The Spectator

Portrait of the Week – 21 August 2004

A speedy round-up of the week's news

issue 21 August 2004

Eight men, arrested two weeks ago, were charged with planning to commit murder and to launch radiological, chemical, gas or bomb attacks. A-level candidates did better than ever; Mr David Miliband, the schools minister, said evidence from reports he had seen did not suggest ‘dumbing-down’. Mr Richard Thomas, the independent Information Commissioner, criticised the Home Office’s plans for identity cards, saying, ‘My anxiety is that we don’t sleepwalk into a surveillance society.’ Mr Peter Mandelson was made trade commissioner by Mr José Manuel Barroso, the president of the European Commission.

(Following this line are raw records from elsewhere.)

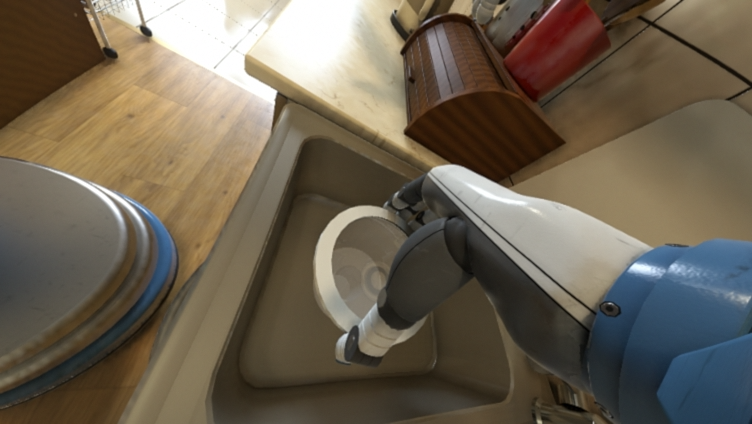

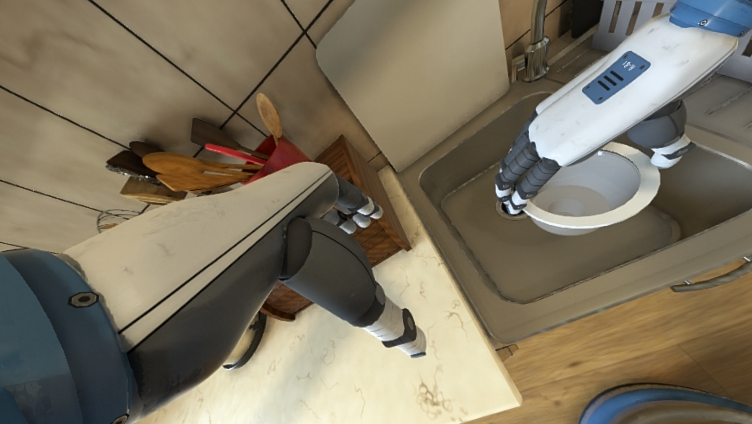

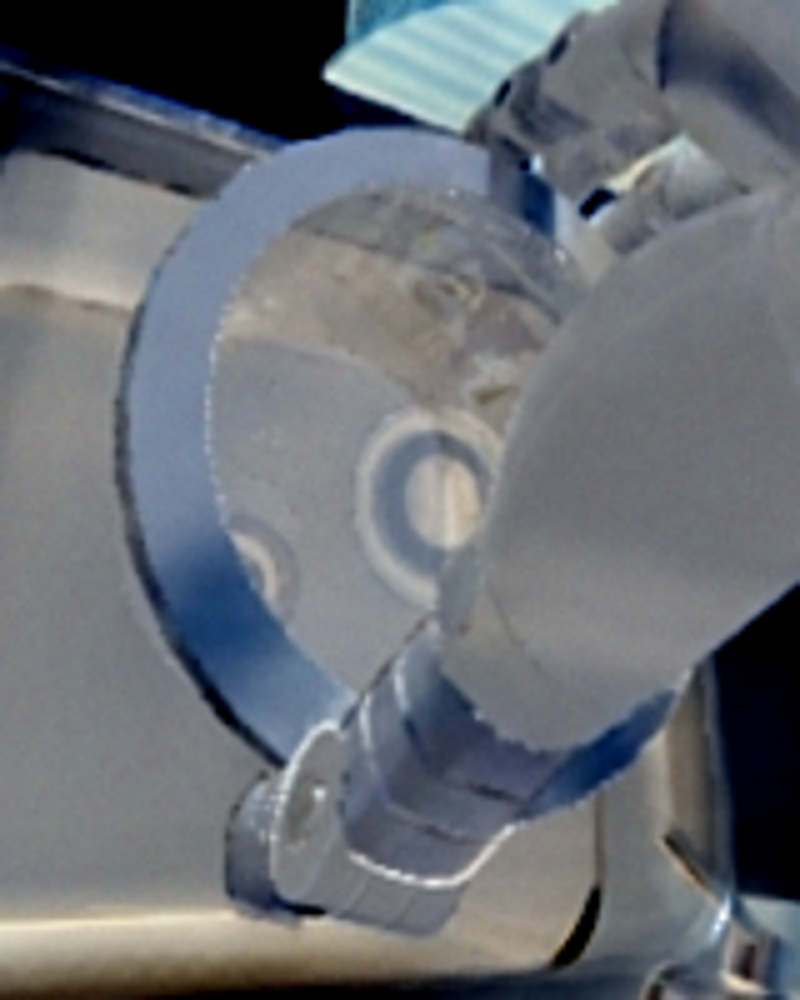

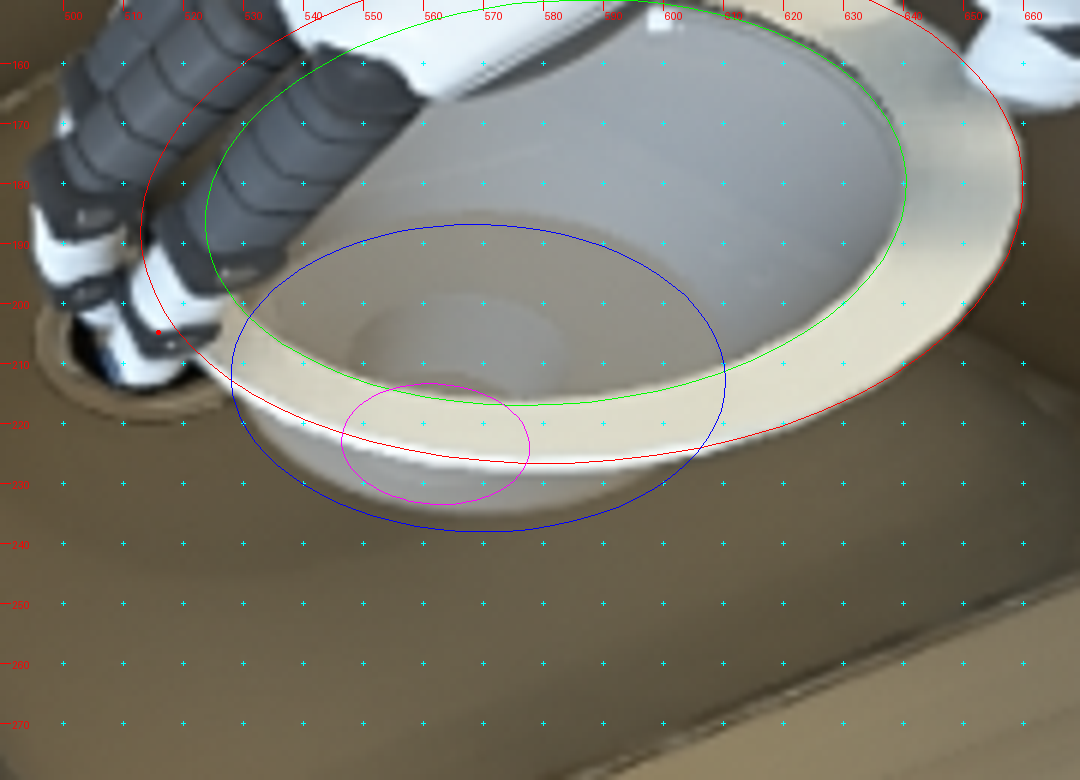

A sudden flood washed through Boscastle, Cornwall, destroying several houses and carrying away 50 cars; dozens of people trapped in houses were rescued by helicopter. Police found two men they suspected of separate murders hiding in the same square mile of woodland near Kirkby-in-Ashfield, Nottinghamshire; one had been there about a month, the other for about a fortnight. More than 500 revellers in 200 cars arrived at an all-night rave in a clearing in woodland on the Sandringham estate, Norfolk; police monitored the party, but no arrests were made.